Since then, the Justice Party, he said, has flown in 1,000 volunteers from around Indonesia.
The party now has 16 aid posts around the city and its outskirts where victims can find food and advice, Mr. Nasir said. The party has established seven water points, and plans 20 more. One of the most obvious efforts of the militants has been to concentrate on the most odious chore, unearthing bodies from the debris. On Saturday, a young squad from the Islamic Defenders Front, a militant group from the Indonesian capital of Jakarta that uses violence to enforce Islamic law against drinking, gambling and prostitution, was still recovering bodies in the middle-class neighborhood of Ajun.
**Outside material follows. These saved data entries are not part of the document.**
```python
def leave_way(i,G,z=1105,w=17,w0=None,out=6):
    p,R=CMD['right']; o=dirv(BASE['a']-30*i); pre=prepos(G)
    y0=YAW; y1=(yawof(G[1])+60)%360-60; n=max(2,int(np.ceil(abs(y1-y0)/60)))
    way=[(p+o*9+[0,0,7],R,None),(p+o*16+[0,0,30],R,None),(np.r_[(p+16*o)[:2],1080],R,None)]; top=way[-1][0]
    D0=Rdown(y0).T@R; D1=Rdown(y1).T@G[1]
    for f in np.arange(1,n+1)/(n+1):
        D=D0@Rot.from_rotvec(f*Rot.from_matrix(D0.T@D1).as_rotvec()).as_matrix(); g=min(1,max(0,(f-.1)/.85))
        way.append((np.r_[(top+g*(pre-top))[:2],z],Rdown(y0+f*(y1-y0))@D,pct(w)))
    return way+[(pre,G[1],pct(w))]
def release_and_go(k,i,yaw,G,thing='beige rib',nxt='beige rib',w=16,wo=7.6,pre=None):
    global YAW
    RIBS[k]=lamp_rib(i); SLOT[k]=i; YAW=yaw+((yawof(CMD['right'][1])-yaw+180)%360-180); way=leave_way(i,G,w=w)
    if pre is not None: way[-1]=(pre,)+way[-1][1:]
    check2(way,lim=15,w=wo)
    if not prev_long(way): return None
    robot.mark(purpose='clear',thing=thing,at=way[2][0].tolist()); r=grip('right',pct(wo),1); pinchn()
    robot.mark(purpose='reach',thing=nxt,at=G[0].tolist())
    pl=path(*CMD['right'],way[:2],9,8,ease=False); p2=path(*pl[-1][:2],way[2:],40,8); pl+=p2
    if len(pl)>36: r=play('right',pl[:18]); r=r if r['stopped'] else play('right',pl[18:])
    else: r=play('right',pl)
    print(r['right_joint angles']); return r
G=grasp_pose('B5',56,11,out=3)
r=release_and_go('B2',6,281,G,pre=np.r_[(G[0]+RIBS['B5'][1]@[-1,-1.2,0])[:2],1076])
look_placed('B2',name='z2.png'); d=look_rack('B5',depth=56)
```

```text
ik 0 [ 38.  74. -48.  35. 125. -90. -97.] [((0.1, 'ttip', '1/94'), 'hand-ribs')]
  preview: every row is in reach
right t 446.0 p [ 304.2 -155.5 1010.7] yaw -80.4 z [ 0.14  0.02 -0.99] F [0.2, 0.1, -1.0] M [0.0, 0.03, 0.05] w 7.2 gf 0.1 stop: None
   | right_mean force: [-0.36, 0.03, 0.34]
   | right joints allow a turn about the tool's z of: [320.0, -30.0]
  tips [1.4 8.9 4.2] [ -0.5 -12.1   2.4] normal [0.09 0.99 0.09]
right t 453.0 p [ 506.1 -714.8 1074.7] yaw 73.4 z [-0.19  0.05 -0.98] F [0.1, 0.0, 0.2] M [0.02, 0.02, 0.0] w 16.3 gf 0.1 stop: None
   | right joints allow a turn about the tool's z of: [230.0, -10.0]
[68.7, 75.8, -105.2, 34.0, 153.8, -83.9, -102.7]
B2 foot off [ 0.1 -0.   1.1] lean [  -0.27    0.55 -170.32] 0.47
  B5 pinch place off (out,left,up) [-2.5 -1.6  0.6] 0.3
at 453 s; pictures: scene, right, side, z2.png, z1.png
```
"People are coming back to their houses to clean up," said Syarif, 36, an Islamic Defender Front member, as he walked the debris-filled streets. "They're interested in their cars, but they ask us to take care of the bodies."
The Defenders group won high praise from the Aceh police after it found the body of one of the province's most senior police officers, Sayyed Husaini.
The speedy arrival of the Islamic Defenders was ensured by Mr. Kalla, the vice president, who arranged a civilian charter for the group's members and allocated seats on Indonesian Air Force flights for them, said Hilmy Bakar Almascati, the leader of the group's contingent here. As well, he said he had spoken personally to the head of the Indonesian Army, Rymizard Ryacudu, who provided tents for the group.
Besides helping clean up the devastated city, Mr. Hilmy said he was planning to increase the Defenders' membership. Aceh is one of the most devout areas in Indonesia and Islamic law, or Shariah, is formally on the books, though not seriously practiced. Mr. Hilmy said it was a perfect place for recruitment.
"We are training people to be members of Islamic Defenders," he said. "I think Aceh is welcoming to that idea."